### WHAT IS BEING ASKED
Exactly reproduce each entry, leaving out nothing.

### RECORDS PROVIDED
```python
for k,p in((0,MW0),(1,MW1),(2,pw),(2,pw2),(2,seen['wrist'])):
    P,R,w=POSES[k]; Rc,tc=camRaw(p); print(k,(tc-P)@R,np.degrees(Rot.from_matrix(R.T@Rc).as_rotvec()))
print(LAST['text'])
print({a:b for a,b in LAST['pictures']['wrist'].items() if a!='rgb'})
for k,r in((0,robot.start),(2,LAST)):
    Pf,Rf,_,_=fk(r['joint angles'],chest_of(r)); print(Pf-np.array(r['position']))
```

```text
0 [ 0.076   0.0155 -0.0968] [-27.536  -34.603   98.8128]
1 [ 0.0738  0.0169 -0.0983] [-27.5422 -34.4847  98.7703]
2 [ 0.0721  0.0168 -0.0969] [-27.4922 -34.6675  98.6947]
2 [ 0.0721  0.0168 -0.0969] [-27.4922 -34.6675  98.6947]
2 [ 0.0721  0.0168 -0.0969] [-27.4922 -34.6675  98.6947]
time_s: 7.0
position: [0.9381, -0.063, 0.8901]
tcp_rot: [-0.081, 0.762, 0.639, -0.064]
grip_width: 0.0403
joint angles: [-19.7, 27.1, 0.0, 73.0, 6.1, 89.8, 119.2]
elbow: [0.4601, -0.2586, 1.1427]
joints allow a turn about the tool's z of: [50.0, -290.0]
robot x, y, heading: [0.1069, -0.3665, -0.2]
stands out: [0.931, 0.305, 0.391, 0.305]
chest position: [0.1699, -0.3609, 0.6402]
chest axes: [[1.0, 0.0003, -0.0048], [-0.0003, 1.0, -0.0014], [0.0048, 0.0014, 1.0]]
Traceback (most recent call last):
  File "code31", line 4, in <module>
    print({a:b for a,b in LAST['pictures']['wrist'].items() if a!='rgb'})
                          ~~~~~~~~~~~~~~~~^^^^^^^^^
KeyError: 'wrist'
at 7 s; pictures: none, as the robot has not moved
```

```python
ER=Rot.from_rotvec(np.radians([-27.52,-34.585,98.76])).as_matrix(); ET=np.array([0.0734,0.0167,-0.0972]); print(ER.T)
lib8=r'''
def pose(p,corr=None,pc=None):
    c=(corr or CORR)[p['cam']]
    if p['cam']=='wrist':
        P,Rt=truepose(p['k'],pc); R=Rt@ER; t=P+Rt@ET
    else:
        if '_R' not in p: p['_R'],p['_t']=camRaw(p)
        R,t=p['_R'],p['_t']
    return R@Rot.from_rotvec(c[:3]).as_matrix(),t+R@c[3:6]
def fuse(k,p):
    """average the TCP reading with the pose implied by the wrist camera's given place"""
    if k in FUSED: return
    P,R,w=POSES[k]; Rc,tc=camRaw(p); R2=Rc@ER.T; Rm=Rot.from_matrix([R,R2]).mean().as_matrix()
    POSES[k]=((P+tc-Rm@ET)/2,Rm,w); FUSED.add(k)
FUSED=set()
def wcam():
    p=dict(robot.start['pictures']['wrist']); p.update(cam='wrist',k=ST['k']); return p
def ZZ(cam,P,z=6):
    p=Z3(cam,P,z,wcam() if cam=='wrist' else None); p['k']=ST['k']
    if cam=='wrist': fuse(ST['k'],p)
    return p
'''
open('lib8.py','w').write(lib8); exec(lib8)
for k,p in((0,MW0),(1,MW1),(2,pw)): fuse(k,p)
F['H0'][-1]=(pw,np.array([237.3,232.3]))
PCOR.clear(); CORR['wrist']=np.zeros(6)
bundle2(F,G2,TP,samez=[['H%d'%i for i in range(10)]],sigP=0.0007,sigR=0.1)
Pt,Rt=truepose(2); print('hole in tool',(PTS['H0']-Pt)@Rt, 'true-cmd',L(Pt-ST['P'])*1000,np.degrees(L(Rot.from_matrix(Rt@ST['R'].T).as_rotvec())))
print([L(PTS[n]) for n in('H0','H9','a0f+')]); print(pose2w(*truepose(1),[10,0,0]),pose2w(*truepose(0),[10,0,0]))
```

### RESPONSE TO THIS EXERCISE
```python
for k,p in((0,MW0),(1,MW1),(2,pw),(2,pw2),(2,seen['wrist'])):
    P,R,w=POSES[k]; Rc,tc=camRaw(p); print(k,(tc-P)@R,np.degrees(Rot.from_matrix(R.T@Rc).as_rotvec()))
print(LAST['text'])
print({a:b for a,b in LAST['pictures']['wrist'].items() if a!='rgb'})
for k,r in((0,robot.start),(2,LAST)):
    Pf,Rf,_,_=fk(r['joint angles'],chest_of(r)); print(Pf-np.array(r['position']))
```

```text
0 [ 0.076   0.0155 -0.0968] [-27.536  -34.603   98.8128]
1 [ 0.0738  0.0169 -0.0983] [-27.5422 -34.4847  98.7703]
2 [ 0.0721  0.0168 -0.0969] [-27.4922 -34.6675  98.6947]
2 [ 0.0721  0.0168 -0.0969] [-27.4922 -34.6675  98.6947]
2 [ 0.0721  0.0168 -0.0969] [-27.4922 -34.6675  98.6947]
time_s: 7.0
position: [0.9381, -0.063, 0.8901]
tcp_rot: [-0.081, 0.762, 0.639, -0.064]
grip_width: 0.0403
joint angles: [-19.7, 27.1, 0.0, 73.0, 6.1, 89.8, 119.2]
elbow: [0.4601, -0.2586, 1.1427]
joints allow a turn about the tool's z of: [50.0, -290.0]
robot x, y, heading: [0.1069, -0.3665, -0.2]
stands out: [0.931, 0.305, 0.391, 0.305]
chest position: [0.1699, -0.3609, 0.6402]
chest axes: [[1.0, 0.0003, -0.0048], [-0.0003, 1.0, -0.0014], [0.0048, 0.0014, 1.0]]
Traceback (most recent call last):
  File "code31", line 4, in <module>
    print({a:b for a,b in LAST['pictures']['wrist'].items() if a!='rgb'})
                          ~~~~~~~~~~~~~~~~^^^^^^^^^
KeyError: 'wrist'
at 7 s; pictures: none, as the robot has not moved
```

```python
ER=Rot.from_rotvec(np.radians([-27.52,-34.585,98.76])).as_matrix(); ET=np.array([0.0734,0.0167,-0.0972]); print(ER.T)
lib8=r'''
def pose(p,corr=None,pc=None):
    c=(corr or CORR)[p['cam']]
    if p['cam']=='wrist':
        P,Rt=truepose(p['k'],pc); R=Rt@ER; t=P+Rt@ET
    else:
        if '_R' not in p: p['_R'],p['_t']=camRaw(p)
        R,t=p['_R'],p['_t']
    return R@Rot.from_rotvec(c[:3]).as_matrix(),t+R@c[3:6]
def fuse(k,p):
    """average the TCP reading with the pose implied by the wrist camera's given place"""
    if k in FUSED: return
    P,R,w=POSES[k]; Rc,tc=camRaw(p); R2=Rc@ER.T; Rm=Rot.from_matrix([R,R2]).mean().as_matrix()
    POSES[k]=((P+tc-Rm@ET)/2,Rm,w); FUSED.add(k)
FUSED=set()
def wcam():
    p=dict(robot.start['pictures']['wrist']); p.update(cam='wrist',k=ST['k']); return p
def ZZ(cam,P,z=6):
    p=Z3(cam,P,z,wcam() if cam=='wrist' else None); p['k']=ST['k']
    if cam=='wrist': fuse(ST['k'],p)
    return p
'''
open('lib8.py','w').write(lib8); exec(lib8)
for k,p in((0,MW0),(1,MW1),(2,pw)): fuse(k,p)
F['H0'][-1]=(pw,np.array([237.3,232.3]))
PCOR.clear(); CORR['wrist']=np.zeros(6)
bundle2(F,G2,TP,samez=[['H%d'%i for i in range(10)]],sigP=0.0007,sigR=0.1)
Pt,Rt=truepose(2); print('hole in tool',(PTS['H0']-Pt)@Rt, 'true-cmd',L(Pt-ST['P'])*1000,np.degrees(L(Rot.from_matrix(Rt@ST['R'].T).as_rotvec())))
print([L(PTS[n]) for n in('H0','H9','a0f+')]); print(pose2w(*truepose(1),[10,0,0]),pose2w(*truepose(0),[10,0,0]))
```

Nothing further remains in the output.